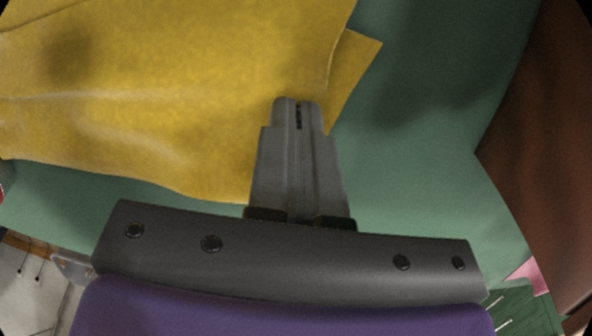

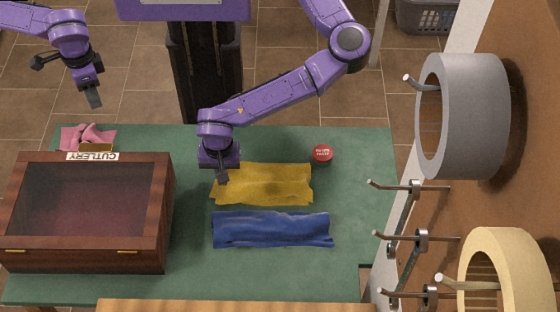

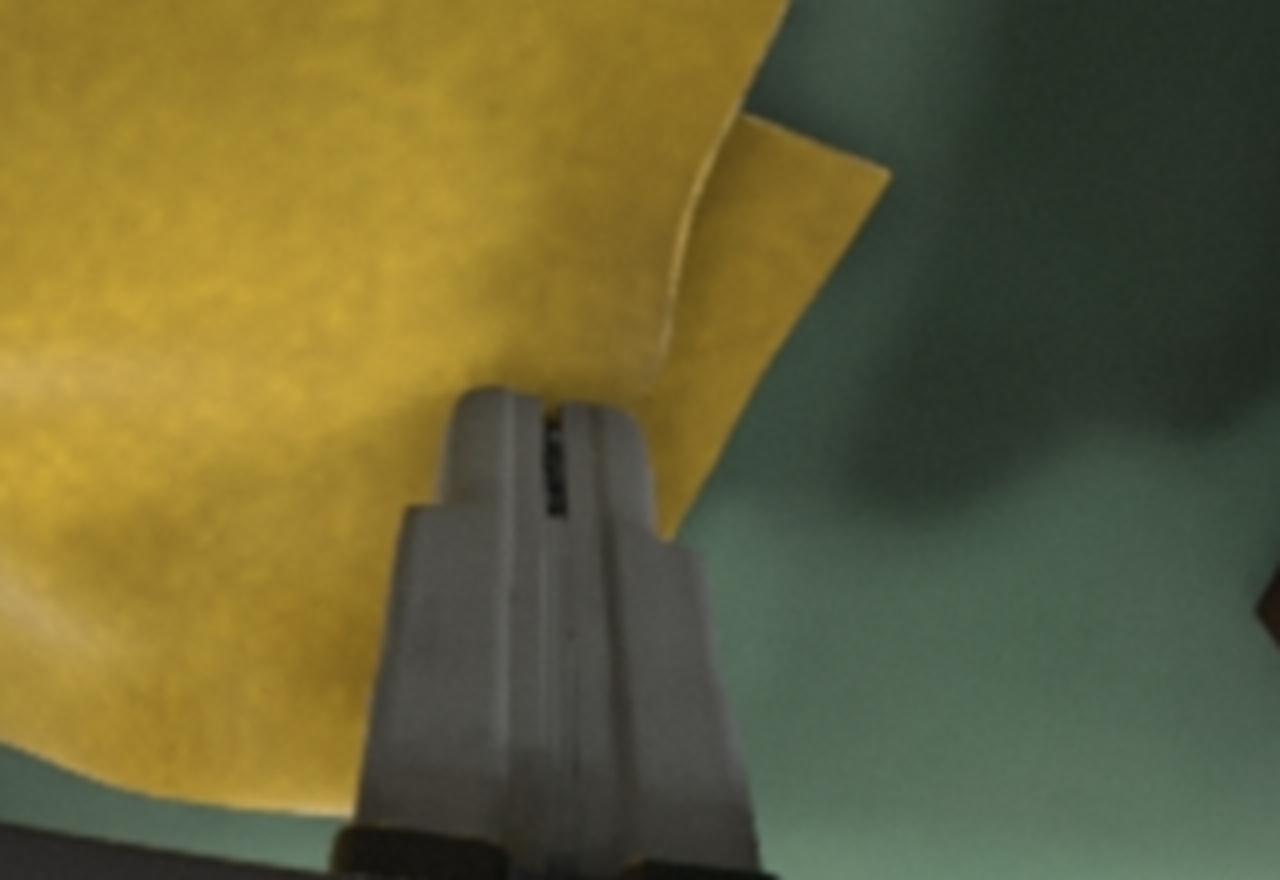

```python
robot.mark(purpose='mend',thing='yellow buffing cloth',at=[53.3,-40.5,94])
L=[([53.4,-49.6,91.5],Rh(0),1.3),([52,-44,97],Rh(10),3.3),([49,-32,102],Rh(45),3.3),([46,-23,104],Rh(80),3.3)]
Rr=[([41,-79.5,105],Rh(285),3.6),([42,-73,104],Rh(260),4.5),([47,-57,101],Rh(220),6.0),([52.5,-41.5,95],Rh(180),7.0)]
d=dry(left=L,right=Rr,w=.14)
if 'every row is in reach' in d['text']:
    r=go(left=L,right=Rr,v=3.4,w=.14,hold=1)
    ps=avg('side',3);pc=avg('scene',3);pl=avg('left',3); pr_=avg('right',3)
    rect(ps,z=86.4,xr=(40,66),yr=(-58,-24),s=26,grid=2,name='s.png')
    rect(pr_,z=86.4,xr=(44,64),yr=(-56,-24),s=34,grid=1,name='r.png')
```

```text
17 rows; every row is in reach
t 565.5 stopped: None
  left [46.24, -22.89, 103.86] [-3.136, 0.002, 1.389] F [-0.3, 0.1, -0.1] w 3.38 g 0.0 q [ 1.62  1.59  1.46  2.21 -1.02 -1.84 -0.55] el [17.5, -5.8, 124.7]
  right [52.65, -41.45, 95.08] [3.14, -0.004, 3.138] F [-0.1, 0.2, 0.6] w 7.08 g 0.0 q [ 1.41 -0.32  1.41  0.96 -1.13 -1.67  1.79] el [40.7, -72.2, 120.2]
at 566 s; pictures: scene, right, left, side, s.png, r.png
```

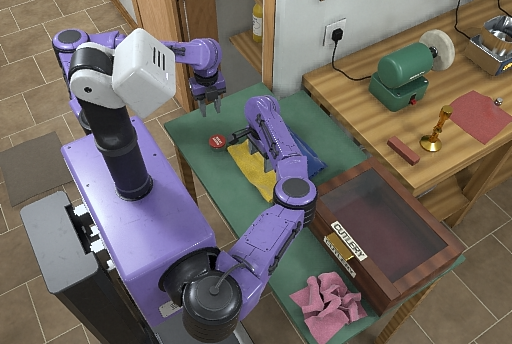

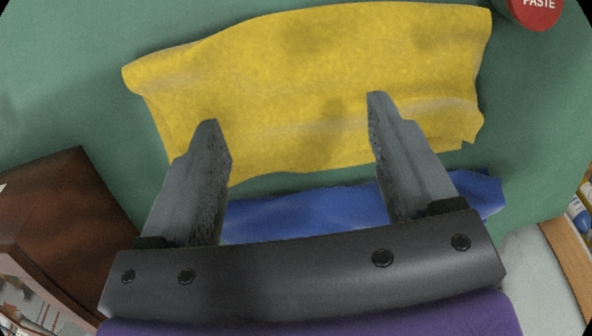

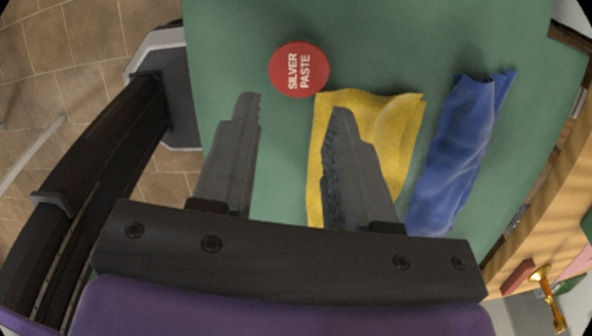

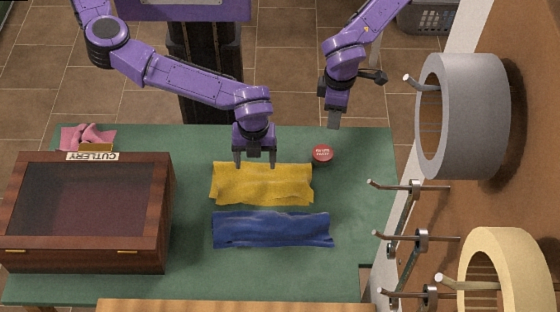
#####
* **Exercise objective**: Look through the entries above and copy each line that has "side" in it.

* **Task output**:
    ps=avg('side',3);pc=avg('scene',3);pl=avg('left',3); pr_=avg('right',3)
at 566 s; pictures: scene, right, left, side, s.png, r.png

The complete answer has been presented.